ジョルジュ・バタイユと資本主義論素描

 ジョルジュ・バタイユの思想には常に「太陽」があった。最初期の著作『眼球譚』、『太陽肛門』、『松毬の眼』、『腐った太陽』から晩年の蕩尽の理論まで、太陽というテーマはバタイユの中で大きなものであった。
 そもそも哲学において、太陽のイメージは古代から用いられてきた。最も有名なのは言うまでもなくプラトンの太陽である。プラトンは洞窟の比喩のなかで太陽を善のイデア、すなわち最高の存在として記述している。
 プラトンは太陽を善として描いているが、バタイユの太陽はそうではない。バタイユの太陽は「恐ろしく醜い」(『腐った太陽』)。バタイユによれば、プラトンやそれに続く善なる太陽は観念化され、去勢され、直視されていない。というのも、本来の太陽を直視すると眼がその光に耐えられないためだ。実際プラトンも、洞窟から出た直後の人間は太陽のまぶしさに耐えることができないとしている。
 先に挙げた初期の著作群では、この太陽の直視、あるいは醜い太陽がテーマとなっている。『太陽肛門』では、太陽が表現上で少女の肛門と接続され、その権威が落とされる。『松毬の眼』では太陽を見る眼がそのまま主題となっている。『腐った太陽』では直視された太陽の恐ろしい力が描かれている。『眼球譚』においても太陽の力はでてくるが、むしろこの本の主要なテーマは眼の方にある。私たちの眼は太陽の光のおかげでものの輪郭を捉え、それを把握することができる。つまり、眼のイメージは認識や知に堅く結びついている。そのような眼を『眼球譚』では徹底的に貶める。この物語のラストで司教の眼球が抉り出されシモーヌの膣に挿入されるのだが、それはシモーヌの欲望によって、つまり恐ろしい太陽の力によってなされている。眼は夜めく肉の迷宮へと呑み込まれていく。

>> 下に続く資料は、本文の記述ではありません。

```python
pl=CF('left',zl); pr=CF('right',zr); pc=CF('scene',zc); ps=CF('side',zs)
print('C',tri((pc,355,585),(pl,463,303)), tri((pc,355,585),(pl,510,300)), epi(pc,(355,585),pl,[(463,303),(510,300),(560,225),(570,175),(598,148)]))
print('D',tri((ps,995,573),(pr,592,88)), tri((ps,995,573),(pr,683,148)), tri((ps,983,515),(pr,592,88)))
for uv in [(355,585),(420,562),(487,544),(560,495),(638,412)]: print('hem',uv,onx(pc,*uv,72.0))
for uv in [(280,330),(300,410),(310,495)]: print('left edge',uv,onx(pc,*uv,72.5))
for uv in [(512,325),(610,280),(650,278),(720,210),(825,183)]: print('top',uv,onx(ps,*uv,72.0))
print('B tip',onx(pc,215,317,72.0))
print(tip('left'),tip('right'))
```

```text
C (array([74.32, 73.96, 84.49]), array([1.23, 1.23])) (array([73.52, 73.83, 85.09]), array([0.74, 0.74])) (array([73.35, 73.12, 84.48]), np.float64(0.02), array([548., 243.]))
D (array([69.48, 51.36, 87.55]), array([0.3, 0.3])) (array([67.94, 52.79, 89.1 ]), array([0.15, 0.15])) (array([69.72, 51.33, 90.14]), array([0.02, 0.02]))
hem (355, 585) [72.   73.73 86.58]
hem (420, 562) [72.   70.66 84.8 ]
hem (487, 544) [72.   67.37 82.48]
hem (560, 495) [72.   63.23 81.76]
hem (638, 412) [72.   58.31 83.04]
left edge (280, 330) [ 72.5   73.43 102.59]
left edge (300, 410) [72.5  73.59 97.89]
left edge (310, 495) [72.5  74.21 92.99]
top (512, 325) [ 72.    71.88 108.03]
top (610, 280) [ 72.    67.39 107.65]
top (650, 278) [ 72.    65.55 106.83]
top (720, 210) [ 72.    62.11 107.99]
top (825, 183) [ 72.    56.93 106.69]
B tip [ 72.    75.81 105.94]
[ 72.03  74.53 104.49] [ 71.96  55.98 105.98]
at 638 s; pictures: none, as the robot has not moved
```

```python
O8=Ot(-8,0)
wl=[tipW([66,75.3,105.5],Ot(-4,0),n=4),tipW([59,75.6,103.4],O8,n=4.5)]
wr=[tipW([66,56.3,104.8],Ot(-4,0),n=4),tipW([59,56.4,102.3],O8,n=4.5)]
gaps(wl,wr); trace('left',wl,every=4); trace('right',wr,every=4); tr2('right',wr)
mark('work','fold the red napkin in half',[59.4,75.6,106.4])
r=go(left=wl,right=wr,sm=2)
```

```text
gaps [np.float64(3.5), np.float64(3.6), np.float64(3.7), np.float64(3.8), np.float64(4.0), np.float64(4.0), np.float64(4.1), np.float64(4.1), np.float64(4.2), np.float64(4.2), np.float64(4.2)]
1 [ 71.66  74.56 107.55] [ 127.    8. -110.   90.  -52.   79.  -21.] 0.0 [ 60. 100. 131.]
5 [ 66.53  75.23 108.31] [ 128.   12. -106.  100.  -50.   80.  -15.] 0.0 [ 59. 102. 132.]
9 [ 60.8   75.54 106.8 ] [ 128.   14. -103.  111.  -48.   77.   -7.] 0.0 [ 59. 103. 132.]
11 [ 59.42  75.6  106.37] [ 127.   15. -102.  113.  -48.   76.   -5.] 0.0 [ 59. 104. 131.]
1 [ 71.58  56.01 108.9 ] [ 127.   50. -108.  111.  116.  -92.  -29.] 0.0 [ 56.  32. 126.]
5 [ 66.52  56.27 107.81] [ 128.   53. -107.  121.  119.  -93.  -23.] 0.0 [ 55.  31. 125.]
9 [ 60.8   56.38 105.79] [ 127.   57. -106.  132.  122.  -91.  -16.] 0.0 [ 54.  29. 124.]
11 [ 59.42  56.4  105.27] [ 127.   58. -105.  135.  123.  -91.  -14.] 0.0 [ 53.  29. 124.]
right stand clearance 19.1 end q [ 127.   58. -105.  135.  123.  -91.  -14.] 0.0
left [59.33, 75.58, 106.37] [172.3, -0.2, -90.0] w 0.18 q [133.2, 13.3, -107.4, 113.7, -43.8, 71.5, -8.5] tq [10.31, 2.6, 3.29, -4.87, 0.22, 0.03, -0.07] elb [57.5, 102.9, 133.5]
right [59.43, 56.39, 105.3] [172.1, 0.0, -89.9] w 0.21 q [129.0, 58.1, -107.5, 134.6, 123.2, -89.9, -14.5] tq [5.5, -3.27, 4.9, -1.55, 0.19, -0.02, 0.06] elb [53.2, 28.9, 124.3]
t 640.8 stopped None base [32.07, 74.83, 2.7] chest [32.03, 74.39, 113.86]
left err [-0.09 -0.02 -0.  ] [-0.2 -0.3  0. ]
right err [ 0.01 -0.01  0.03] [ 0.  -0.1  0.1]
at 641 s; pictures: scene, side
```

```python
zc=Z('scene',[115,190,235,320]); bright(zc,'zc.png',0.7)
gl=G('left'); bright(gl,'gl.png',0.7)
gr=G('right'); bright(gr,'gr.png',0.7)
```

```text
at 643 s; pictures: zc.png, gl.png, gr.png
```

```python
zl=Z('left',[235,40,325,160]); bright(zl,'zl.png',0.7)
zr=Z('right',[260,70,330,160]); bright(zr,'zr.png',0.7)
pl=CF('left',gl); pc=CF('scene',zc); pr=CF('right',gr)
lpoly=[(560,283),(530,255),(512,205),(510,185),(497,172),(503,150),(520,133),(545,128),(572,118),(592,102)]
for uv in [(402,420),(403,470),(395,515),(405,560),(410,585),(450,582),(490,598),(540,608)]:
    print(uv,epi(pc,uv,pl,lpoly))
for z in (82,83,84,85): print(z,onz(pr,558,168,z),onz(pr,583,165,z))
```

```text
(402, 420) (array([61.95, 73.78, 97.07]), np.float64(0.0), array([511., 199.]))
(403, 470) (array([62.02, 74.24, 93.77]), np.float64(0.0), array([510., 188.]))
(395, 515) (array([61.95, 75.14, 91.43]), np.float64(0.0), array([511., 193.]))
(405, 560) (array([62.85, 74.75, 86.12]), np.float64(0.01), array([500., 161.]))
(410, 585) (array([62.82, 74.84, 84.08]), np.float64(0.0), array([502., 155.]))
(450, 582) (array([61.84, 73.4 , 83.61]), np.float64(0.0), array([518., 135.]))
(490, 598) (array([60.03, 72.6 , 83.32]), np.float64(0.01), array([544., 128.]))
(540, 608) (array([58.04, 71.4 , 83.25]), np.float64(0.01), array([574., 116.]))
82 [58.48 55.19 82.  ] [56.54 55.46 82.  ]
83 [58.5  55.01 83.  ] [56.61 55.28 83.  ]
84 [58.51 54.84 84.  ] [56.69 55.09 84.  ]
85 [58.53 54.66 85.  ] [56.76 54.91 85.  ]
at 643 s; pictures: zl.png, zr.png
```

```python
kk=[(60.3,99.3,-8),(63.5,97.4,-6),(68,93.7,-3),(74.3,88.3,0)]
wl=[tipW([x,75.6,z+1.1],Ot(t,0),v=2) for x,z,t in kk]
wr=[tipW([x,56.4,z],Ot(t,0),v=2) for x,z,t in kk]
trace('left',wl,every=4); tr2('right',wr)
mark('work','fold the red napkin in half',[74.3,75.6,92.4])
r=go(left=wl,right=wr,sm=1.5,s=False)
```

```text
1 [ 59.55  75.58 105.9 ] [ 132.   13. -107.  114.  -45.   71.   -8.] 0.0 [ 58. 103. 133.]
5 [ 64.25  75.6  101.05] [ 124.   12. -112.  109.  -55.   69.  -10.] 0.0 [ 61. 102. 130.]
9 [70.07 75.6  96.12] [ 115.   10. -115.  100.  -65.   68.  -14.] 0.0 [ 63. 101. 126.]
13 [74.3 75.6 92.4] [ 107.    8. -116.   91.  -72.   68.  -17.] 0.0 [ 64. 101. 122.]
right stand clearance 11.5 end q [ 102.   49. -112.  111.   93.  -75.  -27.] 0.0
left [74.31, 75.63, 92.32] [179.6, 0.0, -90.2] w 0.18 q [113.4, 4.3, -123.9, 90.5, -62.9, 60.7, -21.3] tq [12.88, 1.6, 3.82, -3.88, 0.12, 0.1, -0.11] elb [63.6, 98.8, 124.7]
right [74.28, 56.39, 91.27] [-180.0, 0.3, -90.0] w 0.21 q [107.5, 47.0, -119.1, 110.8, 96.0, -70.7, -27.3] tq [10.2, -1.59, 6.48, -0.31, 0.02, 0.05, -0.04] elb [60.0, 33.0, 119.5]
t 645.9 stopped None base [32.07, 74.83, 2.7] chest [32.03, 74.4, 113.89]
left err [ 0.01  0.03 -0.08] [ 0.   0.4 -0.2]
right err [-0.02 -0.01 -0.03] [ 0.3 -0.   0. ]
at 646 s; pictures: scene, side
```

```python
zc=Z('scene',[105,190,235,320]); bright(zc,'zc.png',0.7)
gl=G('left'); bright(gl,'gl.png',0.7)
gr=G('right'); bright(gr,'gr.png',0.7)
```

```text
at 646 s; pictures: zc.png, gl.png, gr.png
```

 しかし、バタイユは一般的に豊饒さと呼ばれるようなものを太陽が持っていることも認めている。つまり、地表の生命はかならず太陽からエネルギーを受け取り成長しているということも認めている。また成長するということは、その生を保持するのに必要なエネルギーを越えてエネルギーをもっているということでもある。この生命が利用している、地表にある過剰なエネルギーについて、限定的な経済学であれば、このエネルギーを用いてどのように生産するかが問題となる。一方バタイユの全般経済学では、このエネルギーの消費、奢侈が問題となる。人間は過剰なエネルギーを基本的には自身や社会の成長にあてる。しかし、時折大戦争という最悪の形でエネルギーの消費が起こってしまう。この原因は現代人が過剰なエネルギーの破壊を忘れて、有用性に取りつかれてしまったためにおこるとバタイユは考えている。エネルギーを無駄にして、何の役にも立たない奢侈を行うことが、『呪われた部分』において主張されていることである。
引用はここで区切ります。